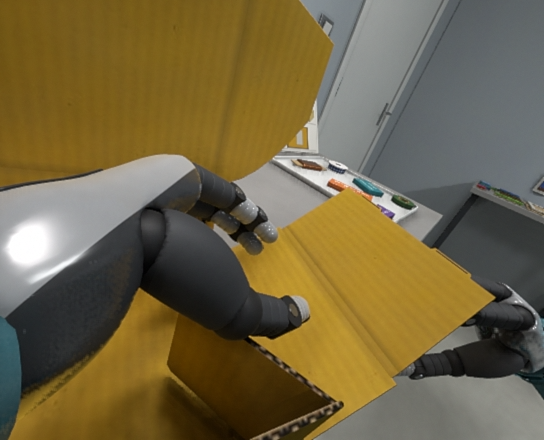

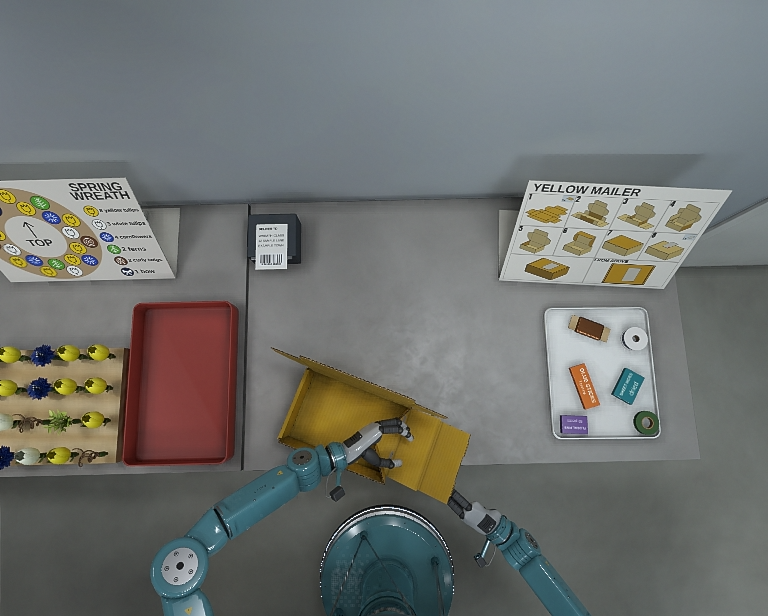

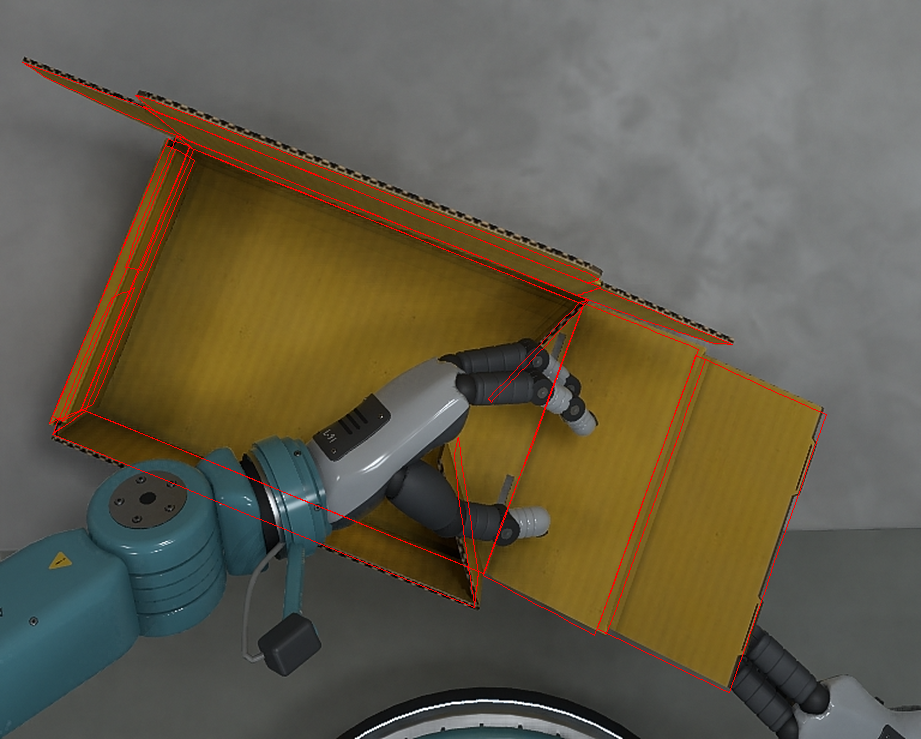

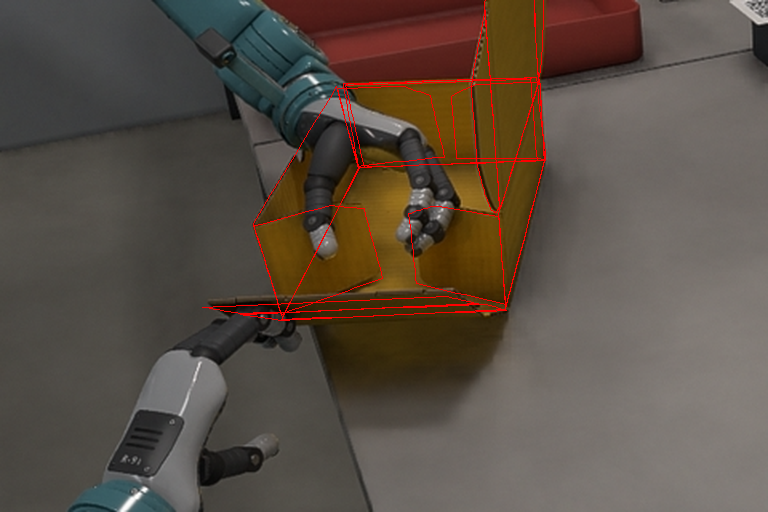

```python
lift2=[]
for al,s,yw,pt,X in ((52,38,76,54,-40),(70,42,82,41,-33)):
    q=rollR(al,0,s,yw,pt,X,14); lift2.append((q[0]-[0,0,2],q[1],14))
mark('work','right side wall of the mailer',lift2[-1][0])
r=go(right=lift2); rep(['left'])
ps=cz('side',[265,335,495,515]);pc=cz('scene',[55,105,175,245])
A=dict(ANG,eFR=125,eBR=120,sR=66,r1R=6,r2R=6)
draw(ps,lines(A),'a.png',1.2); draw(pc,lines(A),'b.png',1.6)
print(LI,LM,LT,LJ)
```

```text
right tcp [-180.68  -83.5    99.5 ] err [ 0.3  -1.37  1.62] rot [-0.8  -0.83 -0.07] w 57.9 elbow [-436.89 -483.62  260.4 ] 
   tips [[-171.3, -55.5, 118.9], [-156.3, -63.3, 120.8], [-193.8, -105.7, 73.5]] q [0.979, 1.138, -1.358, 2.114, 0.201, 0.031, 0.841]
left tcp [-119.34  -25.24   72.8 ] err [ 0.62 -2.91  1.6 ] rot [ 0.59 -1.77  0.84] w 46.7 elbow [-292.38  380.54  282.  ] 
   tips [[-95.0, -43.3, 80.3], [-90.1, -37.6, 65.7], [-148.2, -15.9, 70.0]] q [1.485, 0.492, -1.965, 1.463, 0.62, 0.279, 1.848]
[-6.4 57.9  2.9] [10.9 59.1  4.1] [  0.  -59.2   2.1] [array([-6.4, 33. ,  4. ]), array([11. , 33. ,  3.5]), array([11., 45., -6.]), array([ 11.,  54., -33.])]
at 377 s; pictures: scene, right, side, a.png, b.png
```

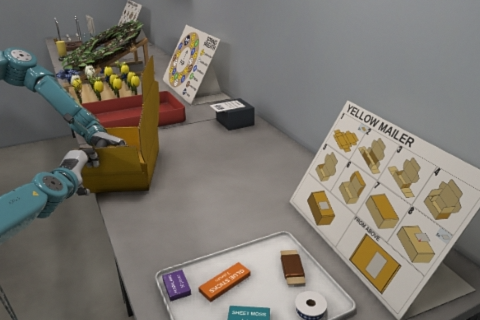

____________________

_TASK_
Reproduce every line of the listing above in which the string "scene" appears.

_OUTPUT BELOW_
ps=cz('side',[265,335,495,515]);pc=cz('scene',[55,105,175,245])
at 377 s; pictures: scene, right, side, a.png, b.png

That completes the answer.